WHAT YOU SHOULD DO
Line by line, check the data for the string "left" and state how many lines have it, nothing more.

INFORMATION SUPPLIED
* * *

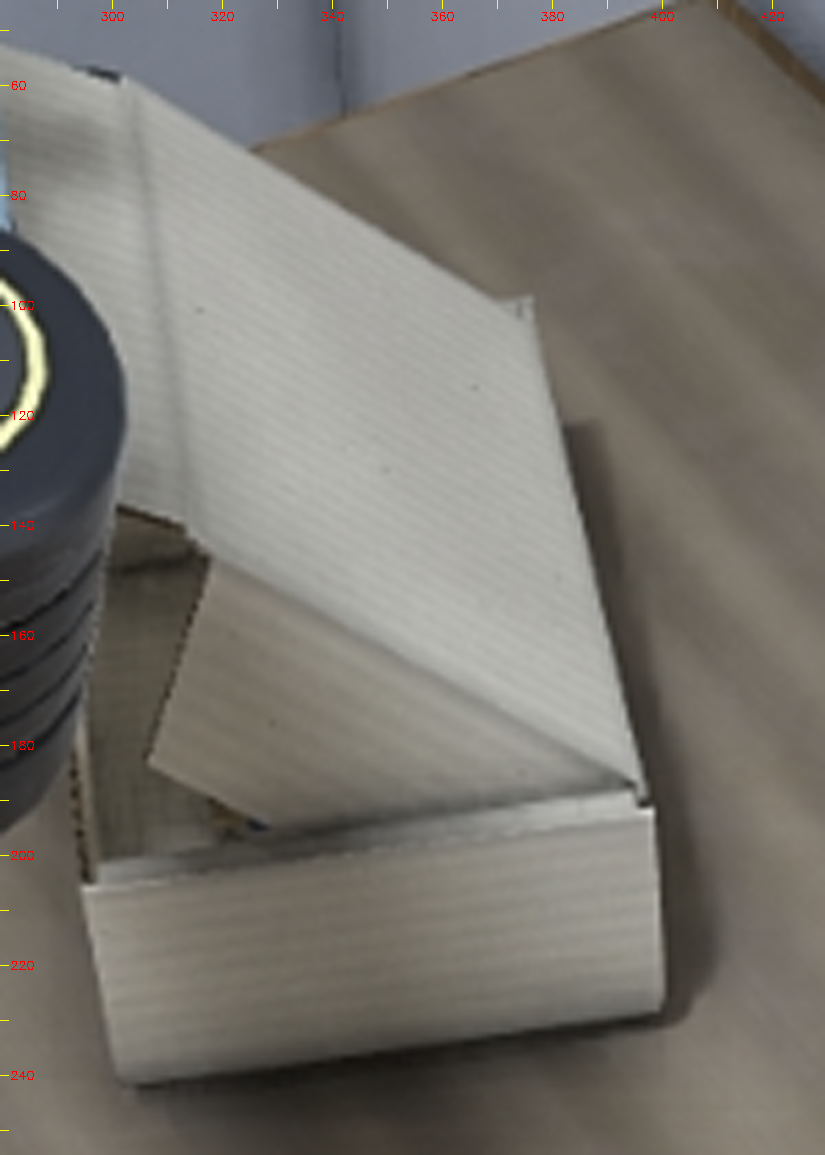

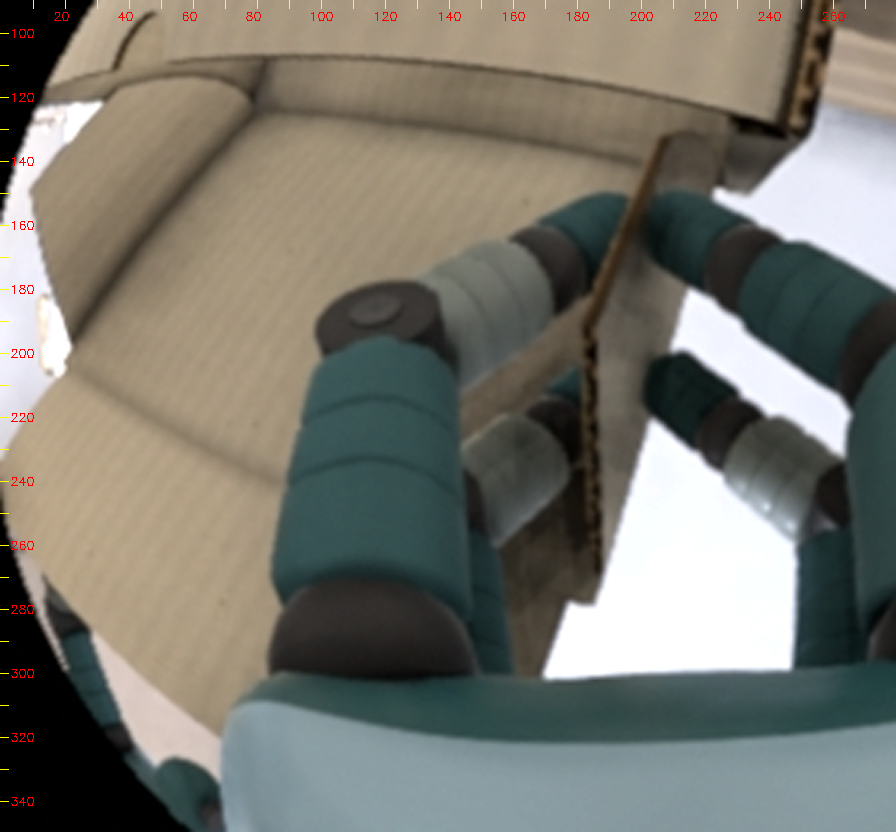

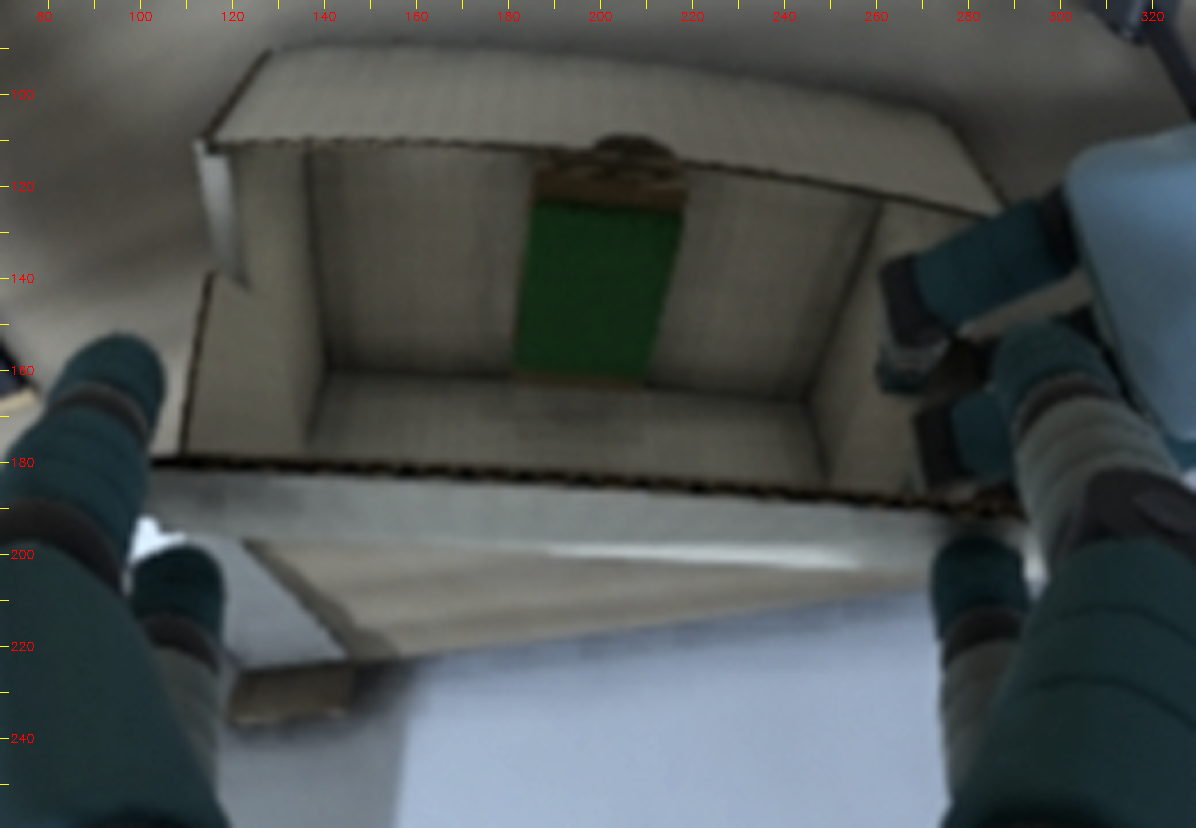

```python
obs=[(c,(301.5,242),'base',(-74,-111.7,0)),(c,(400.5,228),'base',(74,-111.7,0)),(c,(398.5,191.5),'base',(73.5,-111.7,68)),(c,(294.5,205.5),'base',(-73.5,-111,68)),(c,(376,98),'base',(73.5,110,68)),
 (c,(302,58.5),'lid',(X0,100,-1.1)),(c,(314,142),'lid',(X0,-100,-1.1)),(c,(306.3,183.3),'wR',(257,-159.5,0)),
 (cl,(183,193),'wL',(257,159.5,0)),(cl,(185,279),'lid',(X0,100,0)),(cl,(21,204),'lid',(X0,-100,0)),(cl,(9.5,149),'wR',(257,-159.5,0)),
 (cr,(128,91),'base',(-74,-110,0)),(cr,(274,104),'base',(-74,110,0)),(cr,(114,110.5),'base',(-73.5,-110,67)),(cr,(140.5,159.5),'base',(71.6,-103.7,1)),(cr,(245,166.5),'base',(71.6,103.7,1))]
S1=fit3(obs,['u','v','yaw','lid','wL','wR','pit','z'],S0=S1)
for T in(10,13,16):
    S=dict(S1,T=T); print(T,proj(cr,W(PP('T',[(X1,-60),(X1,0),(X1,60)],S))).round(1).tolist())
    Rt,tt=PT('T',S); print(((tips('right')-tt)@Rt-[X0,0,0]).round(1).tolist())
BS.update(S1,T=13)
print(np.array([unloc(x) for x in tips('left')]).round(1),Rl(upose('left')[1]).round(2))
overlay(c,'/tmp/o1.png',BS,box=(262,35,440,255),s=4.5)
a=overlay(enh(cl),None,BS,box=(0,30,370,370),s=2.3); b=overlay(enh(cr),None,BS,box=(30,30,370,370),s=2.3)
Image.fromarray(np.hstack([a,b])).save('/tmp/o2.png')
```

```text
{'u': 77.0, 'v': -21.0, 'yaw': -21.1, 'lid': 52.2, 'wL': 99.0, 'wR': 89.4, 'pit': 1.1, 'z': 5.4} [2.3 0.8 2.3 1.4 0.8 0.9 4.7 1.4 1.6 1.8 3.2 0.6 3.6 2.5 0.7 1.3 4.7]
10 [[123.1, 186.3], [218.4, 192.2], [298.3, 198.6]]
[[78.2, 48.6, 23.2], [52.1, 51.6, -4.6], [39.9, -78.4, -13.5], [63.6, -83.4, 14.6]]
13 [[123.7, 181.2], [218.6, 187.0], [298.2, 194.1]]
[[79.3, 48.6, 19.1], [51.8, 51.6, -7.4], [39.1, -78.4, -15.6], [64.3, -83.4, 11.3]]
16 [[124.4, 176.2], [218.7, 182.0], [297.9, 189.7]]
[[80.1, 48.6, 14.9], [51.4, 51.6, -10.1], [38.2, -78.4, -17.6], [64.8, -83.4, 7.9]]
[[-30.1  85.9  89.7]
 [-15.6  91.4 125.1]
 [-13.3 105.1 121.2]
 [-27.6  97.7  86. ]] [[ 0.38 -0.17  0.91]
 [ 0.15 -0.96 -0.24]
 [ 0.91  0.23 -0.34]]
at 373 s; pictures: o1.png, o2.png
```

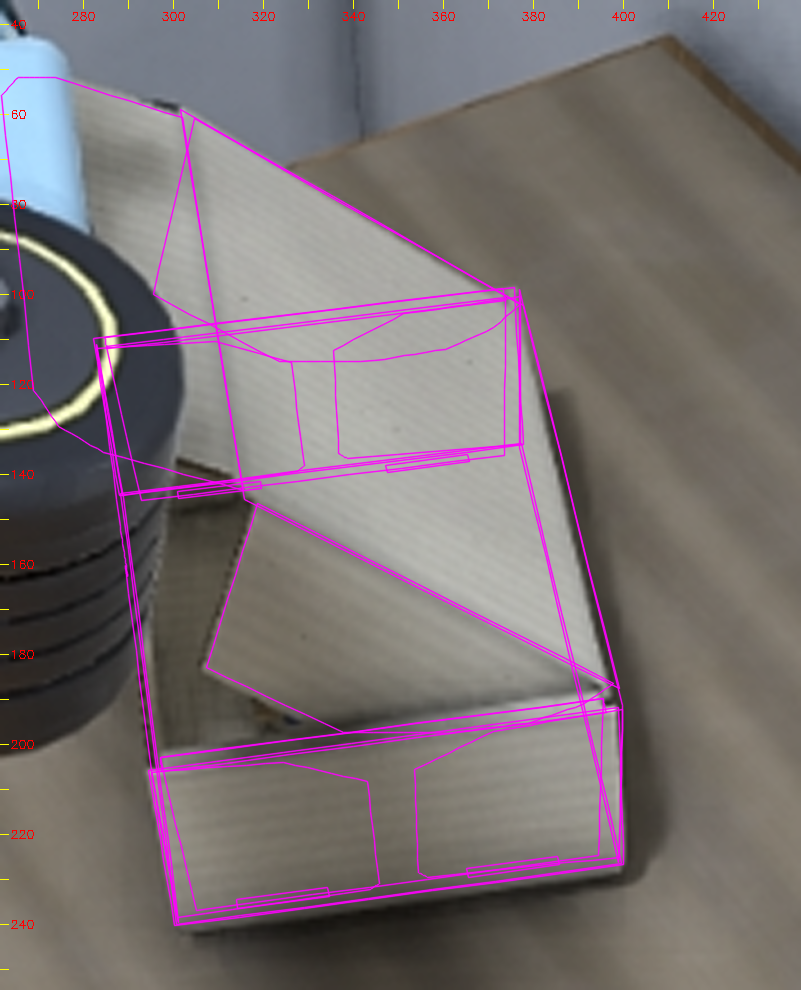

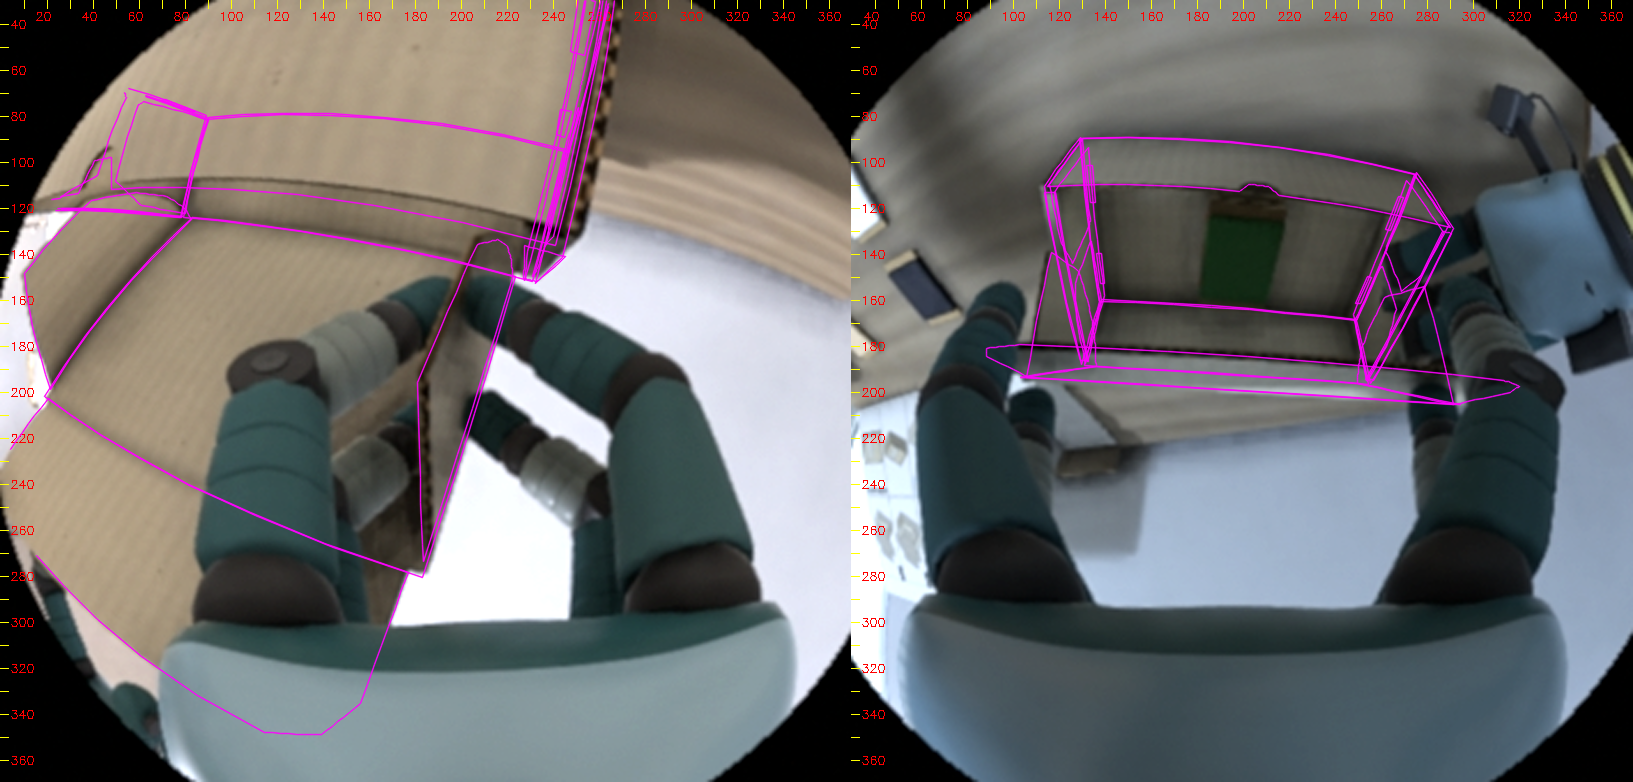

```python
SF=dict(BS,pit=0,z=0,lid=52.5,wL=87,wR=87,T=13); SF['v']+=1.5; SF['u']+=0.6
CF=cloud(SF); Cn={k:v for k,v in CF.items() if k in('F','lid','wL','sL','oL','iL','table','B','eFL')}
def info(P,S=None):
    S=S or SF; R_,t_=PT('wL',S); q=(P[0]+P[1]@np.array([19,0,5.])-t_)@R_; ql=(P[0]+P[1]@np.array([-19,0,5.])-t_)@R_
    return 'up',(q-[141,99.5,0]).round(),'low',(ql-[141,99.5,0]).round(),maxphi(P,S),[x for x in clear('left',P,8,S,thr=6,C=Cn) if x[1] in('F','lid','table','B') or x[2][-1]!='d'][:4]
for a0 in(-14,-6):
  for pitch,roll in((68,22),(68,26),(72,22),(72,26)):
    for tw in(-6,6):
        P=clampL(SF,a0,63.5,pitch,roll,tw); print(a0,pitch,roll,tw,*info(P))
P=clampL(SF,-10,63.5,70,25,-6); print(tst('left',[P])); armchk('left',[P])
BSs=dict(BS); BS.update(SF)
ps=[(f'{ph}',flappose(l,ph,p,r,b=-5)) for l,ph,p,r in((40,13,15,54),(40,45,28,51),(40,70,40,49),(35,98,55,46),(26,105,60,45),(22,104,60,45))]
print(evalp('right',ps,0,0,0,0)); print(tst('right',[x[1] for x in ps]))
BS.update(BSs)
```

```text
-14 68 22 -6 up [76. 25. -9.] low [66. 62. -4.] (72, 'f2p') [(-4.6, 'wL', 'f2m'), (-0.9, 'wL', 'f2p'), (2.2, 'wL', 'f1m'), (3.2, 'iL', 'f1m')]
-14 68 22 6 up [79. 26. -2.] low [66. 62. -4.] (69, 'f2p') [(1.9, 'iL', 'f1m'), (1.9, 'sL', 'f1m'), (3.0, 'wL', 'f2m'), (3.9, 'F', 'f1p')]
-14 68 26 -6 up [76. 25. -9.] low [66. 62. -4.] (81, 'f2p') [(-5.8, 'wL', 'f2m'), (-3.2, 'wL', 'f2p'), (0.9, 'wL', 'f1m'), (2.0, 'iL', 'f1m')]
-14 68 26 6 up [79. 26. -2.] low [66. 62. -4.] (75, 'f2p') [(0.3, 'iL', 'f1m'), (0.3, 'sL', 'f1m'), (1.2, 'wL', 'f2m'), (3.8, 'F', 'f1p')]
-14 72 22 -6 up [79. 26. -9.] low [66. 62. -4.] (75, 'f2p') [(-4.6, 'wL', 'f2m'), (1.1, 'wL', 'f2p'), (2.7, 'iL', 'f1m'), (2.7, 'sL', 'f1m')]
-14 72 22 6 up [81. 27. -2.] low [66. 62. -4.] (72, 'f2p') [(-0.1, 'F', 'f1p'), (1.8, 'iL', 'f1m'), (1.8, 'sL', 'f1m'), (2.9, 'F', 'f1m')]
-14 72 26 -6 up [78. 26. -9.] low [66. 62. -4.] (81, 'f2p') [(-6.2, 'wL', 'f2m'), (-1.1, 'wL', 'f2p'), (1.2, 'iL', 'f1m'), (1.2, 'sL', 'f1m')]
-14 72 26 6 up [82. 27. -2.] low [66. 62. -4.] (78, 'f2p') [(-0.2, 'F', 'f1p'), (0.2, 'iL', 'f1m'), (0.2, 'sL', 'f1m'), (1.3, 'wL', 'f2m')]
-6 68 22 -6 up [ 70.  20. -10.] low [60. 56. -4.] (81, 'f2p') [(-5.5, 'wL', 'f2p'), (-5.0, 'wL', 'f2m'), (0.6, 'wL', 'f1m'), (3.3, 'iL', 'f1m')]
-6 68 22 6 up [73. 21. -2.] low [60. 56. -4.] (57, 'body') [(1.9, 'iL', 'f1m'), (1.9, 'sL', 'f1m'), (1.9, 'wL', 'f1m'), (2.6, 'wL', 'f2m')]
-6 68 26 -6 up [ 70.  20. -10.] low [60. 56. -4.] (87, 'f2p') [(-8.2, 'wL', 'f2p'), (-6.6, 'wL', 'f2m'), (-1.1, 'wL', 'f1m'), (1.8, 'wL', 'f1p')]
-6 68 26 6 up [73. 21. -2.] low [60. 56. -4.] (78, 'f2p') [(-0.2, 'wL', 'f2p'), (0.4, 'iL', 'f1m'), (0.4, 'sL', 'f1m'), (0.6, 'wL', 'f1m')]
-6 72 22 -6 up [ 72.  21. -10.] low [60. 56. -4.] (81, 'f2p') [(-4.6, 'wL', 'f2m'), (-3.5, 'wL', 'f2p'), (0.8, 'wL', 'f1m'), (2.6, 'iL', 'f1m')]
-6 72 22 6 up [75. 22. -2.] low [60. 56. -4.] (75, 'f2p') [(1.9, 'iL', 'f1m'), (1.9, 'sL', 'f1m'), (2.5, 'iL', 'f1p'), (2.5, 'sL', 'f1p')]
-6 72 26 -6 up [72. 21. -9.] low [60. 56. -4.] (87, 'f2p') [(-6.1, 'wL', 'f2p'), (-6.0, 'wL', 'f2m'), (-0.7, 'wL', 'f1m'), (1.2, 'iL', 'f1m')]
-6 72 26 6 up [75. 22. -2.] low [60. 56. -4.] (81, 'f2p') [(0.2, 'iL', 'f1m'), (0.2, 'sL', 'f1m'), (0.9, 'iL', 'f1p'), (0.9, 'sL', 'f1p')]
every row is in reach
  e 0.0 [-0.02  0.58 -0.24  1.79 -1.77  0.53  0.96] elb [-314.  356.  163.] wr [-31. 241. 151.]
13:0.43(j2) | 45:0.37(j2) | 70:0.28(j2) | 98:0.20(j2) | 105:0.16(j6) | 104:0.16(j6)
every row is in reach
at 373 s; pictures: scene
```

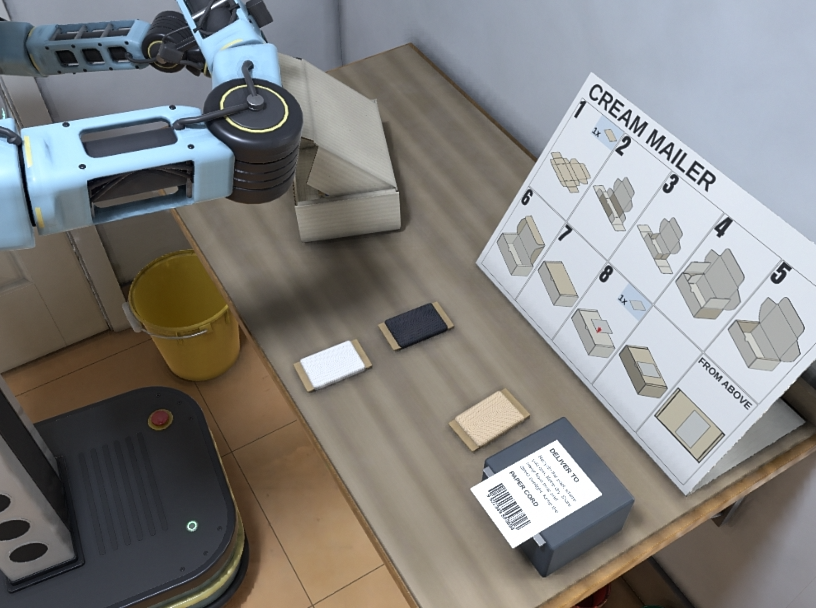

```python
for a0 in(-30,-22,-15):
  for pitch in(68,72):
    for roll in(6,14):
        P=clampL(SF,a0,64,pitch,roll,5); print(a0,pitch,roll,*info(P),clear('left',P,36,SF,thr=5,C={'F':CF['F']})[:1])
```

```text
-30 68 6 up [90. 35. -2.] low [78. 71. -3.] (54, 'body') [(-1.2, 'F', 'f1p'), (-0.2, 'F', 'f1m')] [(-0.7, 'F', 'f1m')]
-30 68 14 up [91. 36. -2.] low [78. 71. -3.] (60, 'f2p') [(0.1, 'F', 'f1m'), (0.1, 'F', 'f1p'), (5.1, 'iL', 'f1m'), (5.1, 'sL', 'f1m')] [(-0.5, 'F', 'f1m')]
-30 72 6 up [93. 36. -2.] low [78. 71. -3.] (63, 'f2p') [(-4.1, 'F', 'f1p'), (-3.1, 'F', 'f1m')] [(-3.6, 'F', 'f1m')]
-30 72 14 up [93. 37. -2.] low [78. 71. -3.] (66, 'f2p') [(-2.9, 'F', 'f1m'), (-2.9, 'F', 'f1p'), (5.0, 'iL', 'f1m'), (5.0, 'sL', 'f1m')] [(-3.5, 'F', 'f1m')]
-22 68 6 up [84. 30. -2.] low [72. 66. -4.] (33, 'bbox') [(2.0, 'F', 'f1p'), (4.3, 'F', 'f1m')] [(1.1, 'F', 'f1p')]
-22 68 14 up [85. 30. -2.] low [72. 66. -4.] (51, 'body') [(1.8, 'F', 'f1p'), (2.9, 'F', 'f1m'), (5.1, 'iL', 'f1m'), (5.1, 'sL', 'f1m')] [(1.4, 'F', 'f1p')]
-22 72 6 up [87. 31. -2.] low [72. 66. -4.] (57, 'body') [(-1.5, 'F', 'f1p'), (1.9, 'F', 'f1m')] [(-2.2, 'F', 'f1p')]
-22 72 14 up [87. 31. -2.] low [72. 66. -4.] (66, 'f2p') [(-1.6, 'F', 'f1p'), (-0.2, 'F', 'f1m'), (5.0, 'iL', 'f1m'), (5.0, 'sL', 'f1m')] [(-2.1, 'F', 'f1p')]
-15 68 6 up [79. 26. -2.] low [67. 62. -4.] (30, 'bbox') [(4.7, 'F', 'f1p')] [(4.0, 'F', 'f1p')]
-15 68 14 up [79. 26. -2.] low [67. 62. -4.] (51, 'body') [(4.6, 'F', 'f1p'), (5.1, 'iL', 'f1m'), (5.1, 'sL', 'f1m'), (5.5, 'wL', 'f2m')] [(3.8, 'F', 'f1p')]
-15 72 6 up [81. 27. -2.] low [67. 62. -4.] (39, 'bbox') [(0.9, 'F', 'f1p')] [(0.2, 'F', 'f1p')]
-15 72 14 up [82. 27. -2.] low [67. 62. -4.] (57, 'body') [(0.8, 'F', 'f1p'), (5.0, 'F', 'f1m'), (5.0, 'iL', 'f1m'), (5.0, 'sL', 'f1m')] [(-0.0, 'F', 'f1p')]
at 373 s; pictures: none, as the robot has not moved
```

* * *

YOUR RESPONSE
4